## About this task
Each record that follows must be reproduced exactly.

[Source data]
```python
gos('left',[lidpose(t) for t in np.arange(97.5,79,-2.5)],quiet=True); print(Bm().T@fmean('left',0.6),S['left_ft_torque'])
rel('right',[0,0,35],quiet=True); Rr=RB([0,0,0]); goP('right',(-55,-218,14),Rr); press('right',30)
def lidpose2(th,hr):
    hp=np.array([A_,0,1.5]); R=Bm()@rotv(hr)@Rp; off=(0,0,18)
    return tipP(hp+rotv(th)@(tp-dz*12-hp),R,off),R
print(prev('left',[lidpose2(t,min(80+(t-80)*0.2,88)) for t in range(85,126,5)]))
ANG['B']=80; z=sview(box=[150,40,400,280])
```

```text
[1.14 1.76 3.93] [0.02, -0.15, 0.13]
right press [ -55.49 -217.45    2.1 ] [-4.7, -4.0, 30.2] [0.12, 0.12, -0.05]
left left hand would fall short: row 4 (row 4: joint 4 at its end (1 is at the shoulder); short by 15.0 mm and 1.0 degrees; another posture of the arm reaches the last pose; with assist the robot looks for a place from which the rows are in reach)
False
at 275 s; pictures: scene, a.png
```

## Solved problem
```python
gos('left',[lidpose(t) for t in np.arange(97.5,79,-2.5)],quiet=True); print(Bm().T@fmean('left',0.6),S['left_ft_torque'])
rel('right',[0,0,35],quiet=True); Rr=RB([0,0,0]); goP('right',(-55,-218,14),Rr); press('right',30)
def lidpose2(th,hr):
    hp=np.array([A_,0,1.5]); R=Bm()@rotv(hr)@Rp; off=(0,0,18)
    return tipP(hp+rotv(th)@(tp-dz*12-hp),R,off),R
print(prev('left',[lidpose2(t,min(80+(t-80)*0.2,88)) for t in range(85,126,5)]))
ANG['B']=80; z=sview(box=[150,40,400,280])
```

```text
[1.14 1.76 3.93] [0.02, -0.15, 0.13]
right press [ -55.49 -217.45    2.1 ] [-4.7, -4.0, 30.2] [0.12, 0.12, -0.05]
left left hand would fall short: row 4 (row 4: joint 4 at its end (1 is at the shoulder); short by 15.0 mm and 1.0 degrees; another posture of the arm reaches the last pose; with assist the robot looks for a place from which the rows are in reach)
False
at 275 s; pictures: scene, a.png
```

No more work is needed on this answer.